В настоящее время нами установлено, что процесс узнавания повреждения очень сложен. Для того, чтобы достичь каталитически-активного состояния, в котором происходит удаление поврежденного участка, разные ферменты проходят от трех до пяти стадий подстройки конформации. Именно конформационные превращения 8-оксогуанин-ДНК-гликозилаз обеспечивают высокую точность узнавания повреждения и эффективность действия этих ферментов. Полученные данные позволили определить молекулярную природу отдельных стадий взаимодействия ферментов с ДНК-субстратами и установить стадии, которые вносят наибольший вклад в специфичность узнавания ферментами ДНК-субстратов. На основе полученных данных разработаны и запатентованы способы определения активности для двух ферментов репарации. Кроме того, ведется работа по поиску активаторов и ингибиторов этих ферментов. Так, например, в случае необходимости можно будет заранее активировать систему репарации у людей, ДНК которых может подвергнуться повышенному негативному воздействию. С другой стороны, замедление (ингибирование) работы ферментов репарации необходимо при химиотерапии, для того, чтобы ослабить защиту организма и усилить действие противораковых препаратов.

— А как вы относитесь к идее, что геном человека прочитан и будущее — не за геномикой, а за протеомикой?

— Когда начинали «читать» геном, думали, что расшифруют его и всё станет ясно, откроются все тайны жизни на Земле.

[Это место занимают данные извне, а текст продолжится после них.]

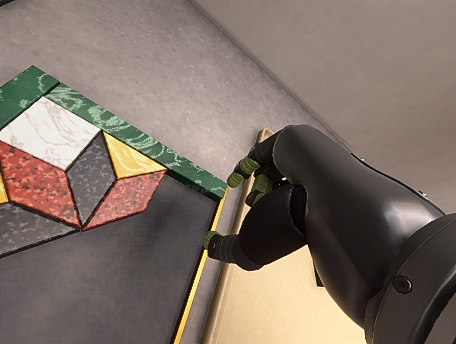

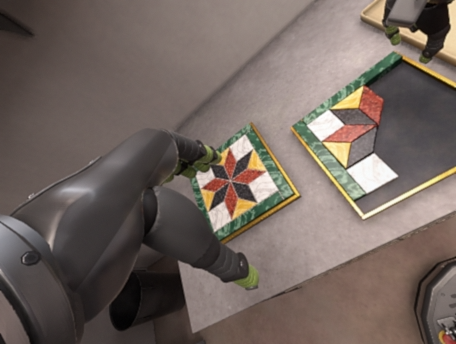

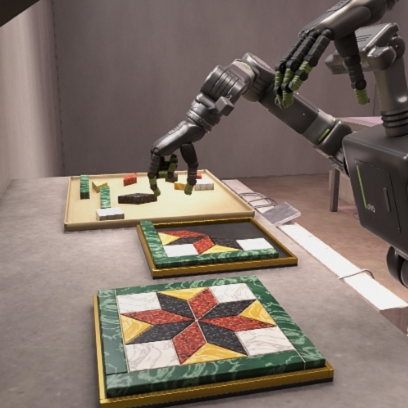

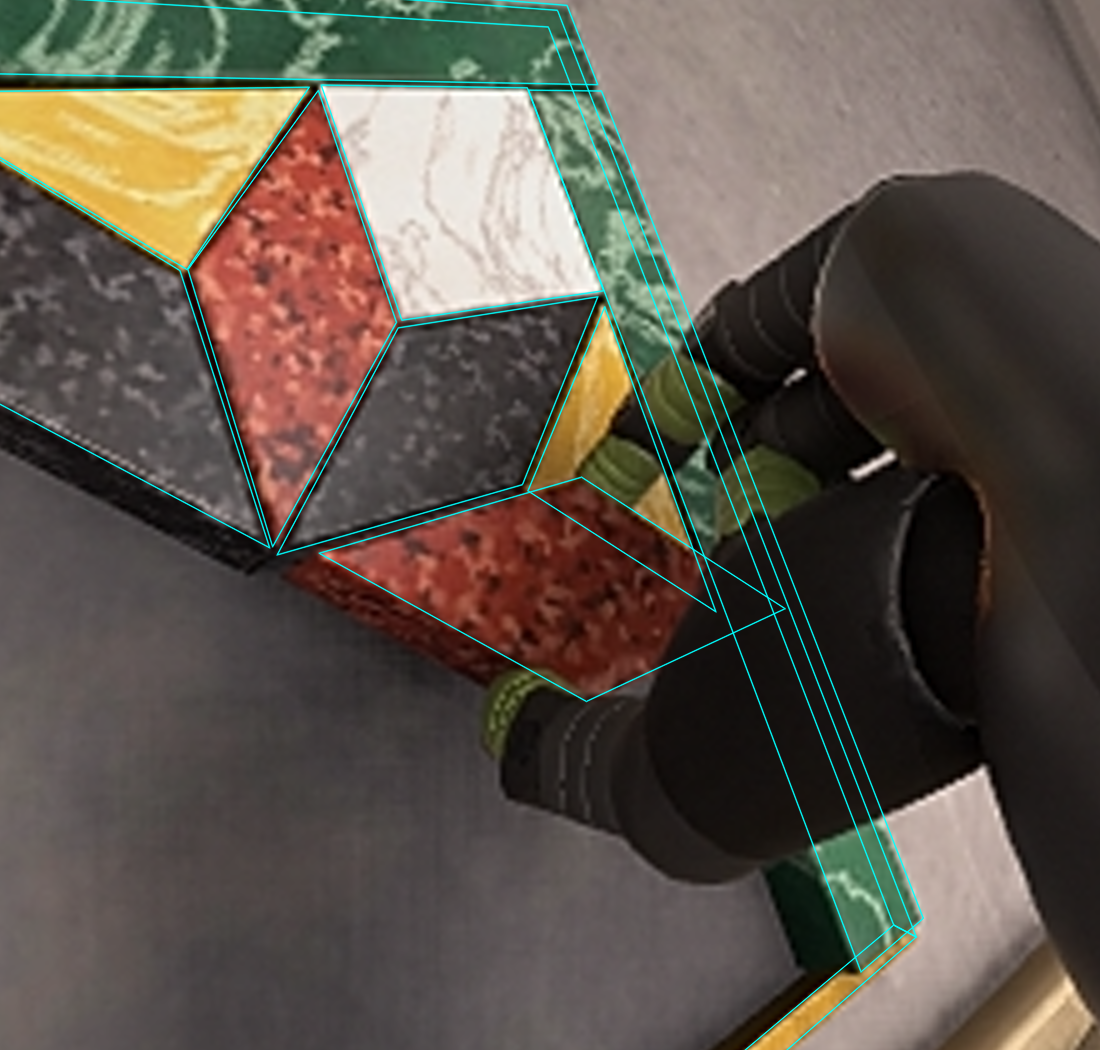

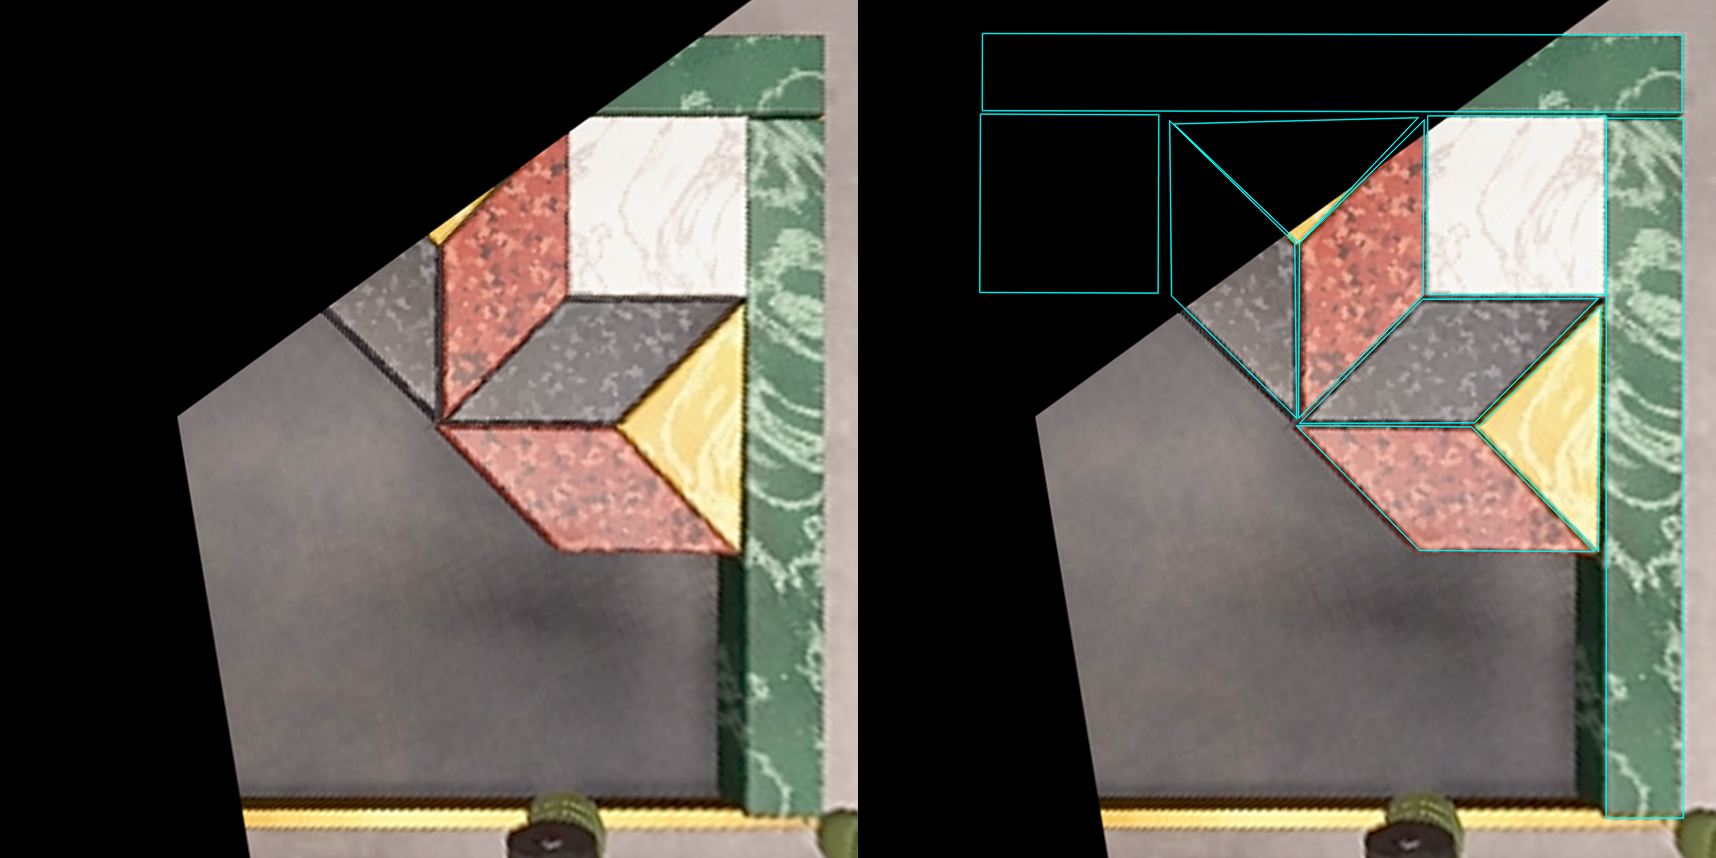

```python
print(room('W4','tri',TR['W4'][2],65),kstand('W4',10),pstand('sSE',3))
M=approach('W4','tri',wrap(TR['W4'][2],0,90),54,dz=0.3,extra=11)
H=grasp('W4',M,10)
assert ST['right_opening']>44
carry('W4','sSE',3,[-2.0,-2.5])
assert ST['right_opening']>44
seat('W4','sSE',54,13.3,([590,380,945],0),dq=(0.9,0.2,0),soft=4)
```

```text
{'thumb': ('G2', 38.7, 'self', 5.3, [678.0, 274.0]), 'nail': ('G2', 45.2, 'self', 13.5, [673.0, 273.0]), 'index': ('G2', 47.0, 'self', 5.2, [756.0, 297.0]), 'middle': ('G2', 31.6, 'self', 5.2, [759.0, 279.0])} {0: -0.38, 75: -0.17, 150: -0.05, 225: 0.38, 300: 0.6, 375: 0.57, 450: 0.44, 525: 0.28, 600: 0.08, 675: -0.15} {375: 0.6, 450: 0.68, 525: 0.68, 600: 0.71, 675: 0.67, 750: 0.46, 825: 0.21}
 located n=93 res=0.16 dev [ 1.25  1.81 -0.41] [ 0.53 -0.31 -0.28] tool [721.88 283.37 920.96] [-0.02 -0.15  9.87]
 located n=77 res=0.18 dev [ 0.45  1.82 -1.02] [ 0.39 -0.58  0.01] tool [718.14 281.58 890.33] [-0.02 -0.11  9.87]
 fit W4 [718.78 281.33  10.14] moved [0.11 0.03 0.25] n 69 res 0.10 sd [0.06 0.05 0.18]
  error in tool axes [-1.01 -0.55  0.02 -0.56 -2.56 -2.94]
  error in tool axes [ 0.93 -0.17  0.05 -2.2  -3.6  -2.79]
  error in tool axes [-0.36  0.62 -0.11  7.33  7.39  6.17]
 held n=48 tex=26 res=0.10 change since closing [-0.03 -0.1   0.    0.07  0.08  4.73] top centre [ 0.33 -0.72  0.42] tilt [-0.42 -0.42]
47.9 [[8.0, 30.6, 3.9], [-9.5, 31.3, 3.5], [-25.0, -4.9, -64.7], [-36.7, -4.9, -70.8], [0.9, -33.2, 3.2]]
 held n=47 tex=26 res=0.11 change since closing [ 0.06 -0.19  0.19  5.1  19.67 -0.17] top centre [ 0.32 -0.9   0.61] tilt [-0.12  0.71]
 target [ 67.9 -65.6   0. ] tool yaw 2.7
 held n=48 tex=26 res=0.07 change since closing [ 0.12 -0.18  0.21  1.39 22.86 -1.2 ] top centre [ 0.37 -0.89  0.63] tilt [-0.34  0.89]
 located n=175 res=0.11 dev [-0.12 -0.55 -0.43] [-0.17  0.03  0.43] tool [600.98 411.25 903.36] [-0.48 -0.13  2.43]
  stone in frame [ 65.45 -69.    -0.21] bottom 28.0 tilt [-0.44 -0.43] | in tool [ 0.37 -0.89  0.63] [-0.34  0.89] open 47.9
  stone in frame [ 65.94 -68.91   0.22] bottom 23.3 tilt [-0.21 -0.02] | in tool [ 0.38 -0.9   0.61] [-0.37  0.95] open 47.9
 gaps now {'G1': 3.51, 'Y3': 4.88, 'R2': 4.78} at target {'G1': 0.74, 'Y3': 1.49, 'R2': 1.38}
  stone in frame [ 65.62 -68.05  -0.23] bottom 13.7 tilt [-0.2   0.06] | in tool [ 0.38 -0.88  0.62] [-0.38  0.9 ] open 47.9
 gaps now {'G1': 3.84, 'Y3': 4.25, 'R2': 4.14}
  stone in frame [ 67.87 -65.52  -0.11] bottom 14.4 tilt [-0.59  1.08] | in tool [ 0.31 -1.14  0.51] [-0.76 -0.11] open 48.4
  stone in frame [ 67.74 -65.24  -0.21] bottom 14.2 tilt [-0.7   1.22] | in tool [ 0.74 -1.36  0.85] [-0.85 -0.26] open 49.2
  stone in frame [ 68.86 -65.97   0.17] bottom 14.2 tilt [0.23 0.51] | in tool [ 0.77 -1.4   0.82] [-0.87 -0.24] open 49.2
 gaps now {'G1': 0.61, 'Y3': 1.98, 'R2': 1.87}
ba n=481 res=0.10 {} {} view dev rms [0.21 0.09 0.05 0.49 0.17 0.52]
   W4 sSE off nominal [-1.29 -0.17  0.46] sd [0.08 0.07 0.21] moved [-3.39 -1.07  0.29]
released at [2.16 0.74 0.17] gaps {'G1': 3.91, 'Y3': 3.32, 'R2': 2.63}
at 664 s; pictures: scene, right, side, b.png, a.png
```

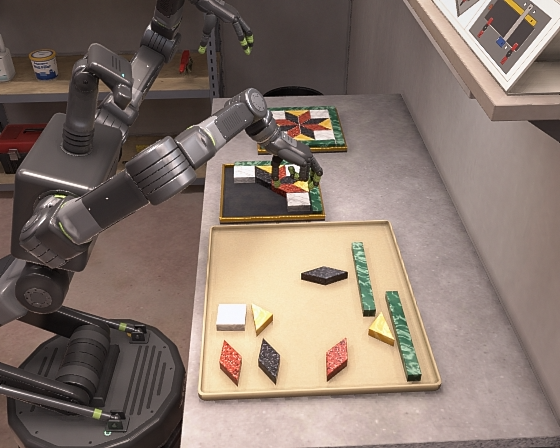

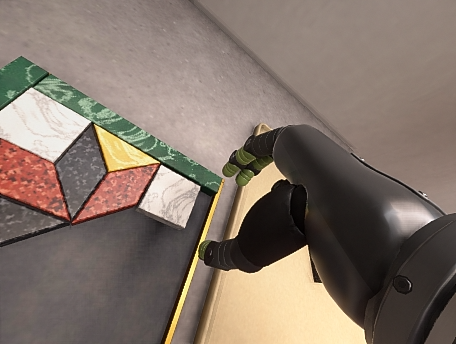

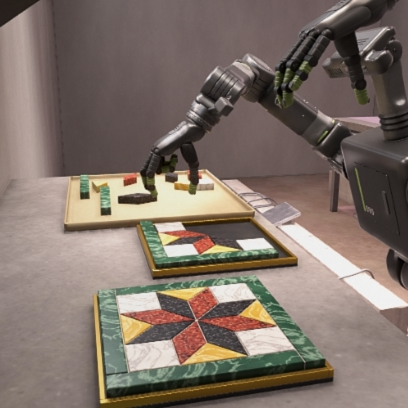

В итоге, несмотря на то, что многое стало понятным, глобальные ожидания ученых не оправдались. Протеомика в настоящее время — это перспективное направление, в первую очередь важное для медицины.

— Скажите, Никита, вам ваша научная деятельность помогает что-то понять в жизни, её организации, устройстве, понять, что такое человек или в целом живое существо?

— Нужно определиться с самим термином «жизнь». Для себя я, наверное, могу выделить два определения: жизнь как взаимодействие человека с окружающим миром и жизнь как совокупность биохимических процессов, протекающих в нашем организме. Работа в фундаментальных научных исследованиях приводит к осознанию того, что на самом деле, жизнь — очень сложная штука, иногда просто непознаваемая, а мы лишь вглядываемся в её устройство и пытаемся что-то понять, выделить одну «деталь» из тысяч и установить её функциональное значение. Исследование и понимание биохимической жизни заставляет задуматься, как всё устроено и в жизни вообще. Безусловно, научная деятельность накладывает отпечаток на мировоззрение. Как говорит наш завлаб, и с чем я полностью согласен — жизнь, в принципе, невозможно понять до конца, её познание бесконечно.